Comment by shubhamjain a day ago

31 replies

As much as I appreciate Bhutan's ideas around happiness and its style of sustainable development, I feel Bhutan being a tiny hilly country is what allows them to work. Add to that the gift of Hydroelectric power, which alone contributes 1/4th of government revenue, and was responsible for 14% of its GDP[1]. Its population is less than a million, where as even tier-3 towns in India have a couple of million people living there.

A large country, with a large population, has far fewer options other than supporting economic development at a scale.

[1]: https://thewire.in/world/south-asia/bhutan-hydropower-electr...

tfourb a day ago

Renewable energy is literally available everywhere and solar and wind are now cheaper than hydro in many places.
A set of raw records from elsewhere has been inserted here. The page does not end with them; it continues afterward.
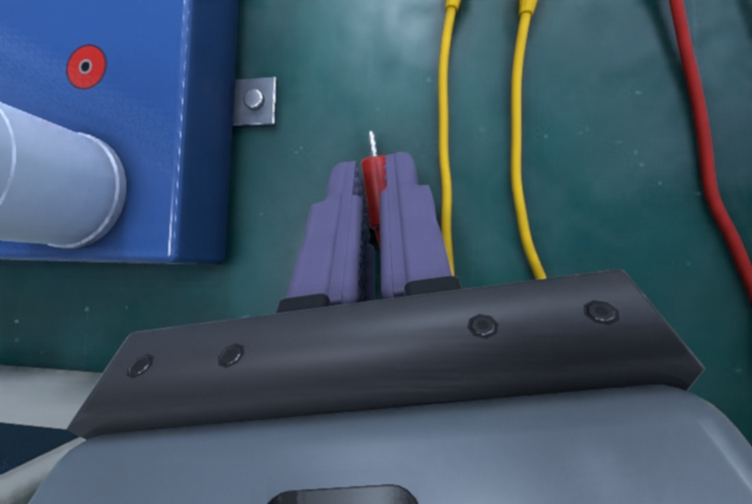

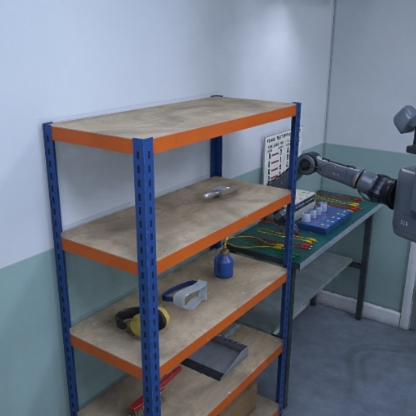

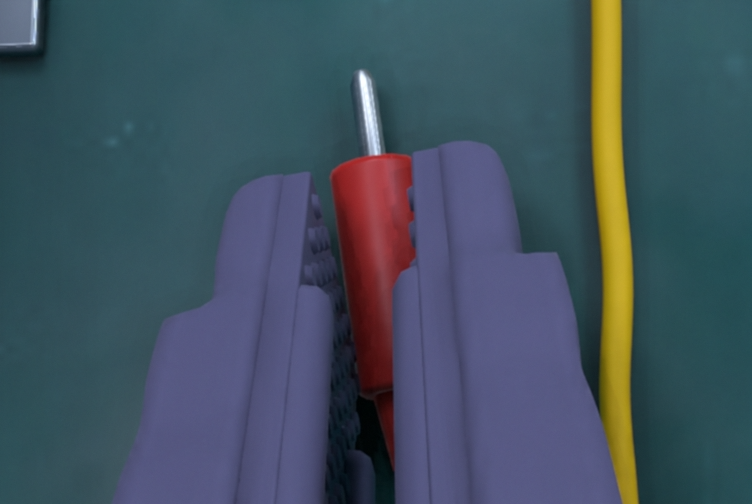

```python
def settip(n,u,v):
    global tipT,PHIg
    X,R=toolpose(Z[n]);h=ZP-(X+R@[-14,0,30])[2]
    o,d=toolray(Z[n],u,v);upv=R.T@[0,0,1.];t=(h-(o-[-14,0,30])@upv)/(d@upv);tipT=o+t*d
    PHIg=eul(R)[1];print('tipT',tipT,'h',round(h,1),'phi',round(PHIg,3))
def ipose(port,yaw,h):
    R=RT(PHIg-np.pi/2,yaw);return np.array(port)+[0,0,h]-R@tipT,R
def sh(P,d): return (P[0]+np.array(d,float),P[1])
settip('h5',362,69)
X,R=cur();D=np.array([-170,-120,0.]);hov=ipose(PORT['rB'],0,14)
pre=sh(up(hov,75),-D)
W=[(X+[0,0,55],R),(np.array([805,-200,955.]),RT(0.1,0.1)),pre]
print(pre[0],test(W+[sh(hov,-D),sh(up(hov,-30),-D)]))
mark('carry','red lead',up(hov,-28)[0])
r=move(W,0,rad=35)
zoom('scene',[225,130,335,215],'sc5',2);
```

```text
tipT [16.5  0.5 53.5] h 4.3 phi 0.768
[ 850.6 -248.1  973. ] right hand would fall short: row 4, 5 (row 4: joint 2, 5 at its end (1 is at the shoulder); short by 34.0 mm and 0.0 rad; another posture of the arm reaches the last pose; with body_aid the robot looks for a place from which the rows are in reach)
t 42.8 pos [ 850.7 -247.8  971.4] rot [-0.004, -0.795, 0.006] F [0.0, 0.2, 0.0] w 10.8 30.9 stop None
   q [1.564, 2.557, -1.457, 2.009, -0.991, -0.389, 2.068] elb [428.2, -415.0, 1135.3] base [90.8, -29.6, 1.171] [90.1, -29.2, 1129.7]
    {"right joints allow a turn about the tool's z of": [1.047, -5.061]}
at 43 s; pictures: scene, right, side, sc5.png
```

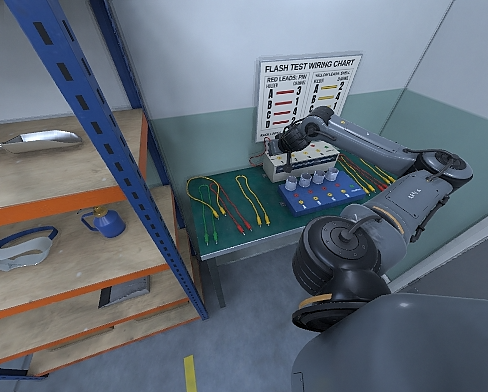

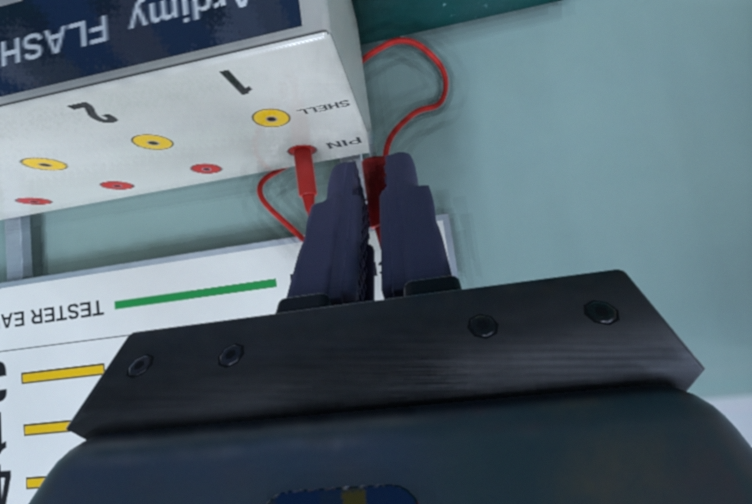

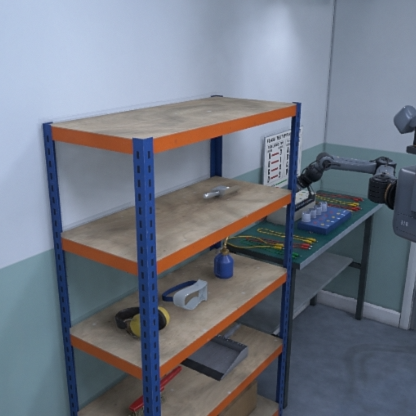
„Economic development“ can mean many things and there is a scenario where it supports the concept of „well being“ rather than actively undermining it, as it is happening in many places currently.

  • rjmunro a day ago

    > solar and wind are now cheaper than hydro in many places.

    It's not possible to run a country entirely on wind and solar, you need backup for when it isn't windy or sunny.

    It is possible to run a country entirely on Hydro. The lake on a hydro electric dam will last for a while - in some cases several months - between needing to be topped up by rainfall.

    • jantissler a day ago

      Batteries exist.

      • lenkite 21 hours ago

        Batteries need to be manufactured or imported at expense.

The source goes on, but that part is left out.